This blog centers around my various identities, and one of these controversial identities that I don’t always talk about is my choice to be childfree.
When I identify myself as Childfree, I often feel worried that I’m going to get judged, that its wrong for me to talk about this, but I feel like it’s society’s last frontier when it comes to rights and identities. It’s such a taboo to talk about, and it really shouldn’t be.
My husband and I have made a choice to never have children. It’s a choice we made for our lives because we couldn’t see ourselves as parents and because our life path doesn’t include children. Of all the freedoms we, and as women, in particular, enjoy, shouldn’t the decision to have children or not be one of those choices?
Modern feminism seems to have this one flaw. Society telling women that we can be all that we can be, we should strive to be independent, that we can have control over our bodies, we can delay parenthood, we don’t have to get married, however… as long as at some point in our lives we choose to have children. If we don’t we’re labeled as selfish, “not real women,” don’t know true love, etc.
I’m lucky in that my family and friends understand my decision. I come from a family dominated by strong independent women, and they’ve never questioned my choices. They fully support my choices. I know I am luckier than most women. I’ve heard so many horror stories of women and girls who have been shunned from their families, called names, labeled terrible monsters, etc.
Why is the decision to become parents so controversial?
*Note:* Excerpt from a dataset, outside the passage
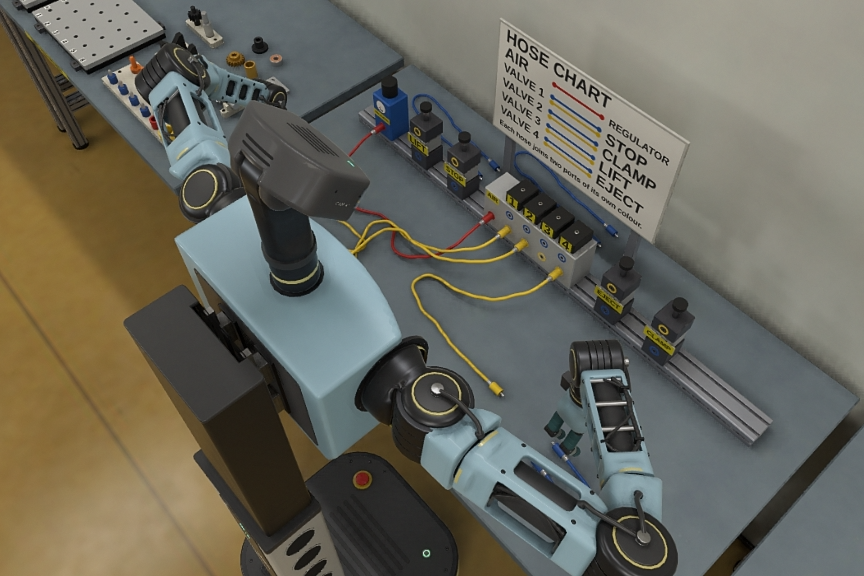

Maybe its an essential exercise in learning to accept people’s differences. If we genuinely want to move into an age where people can celebrate their individuality, their freedoms, their choices, this is one more hurdle we need to move past as a society. We are all individuals, and the decision to bring new life into the world needs to be a choice, not an obligation. After all, don’t children deserve to be wanted and not resented?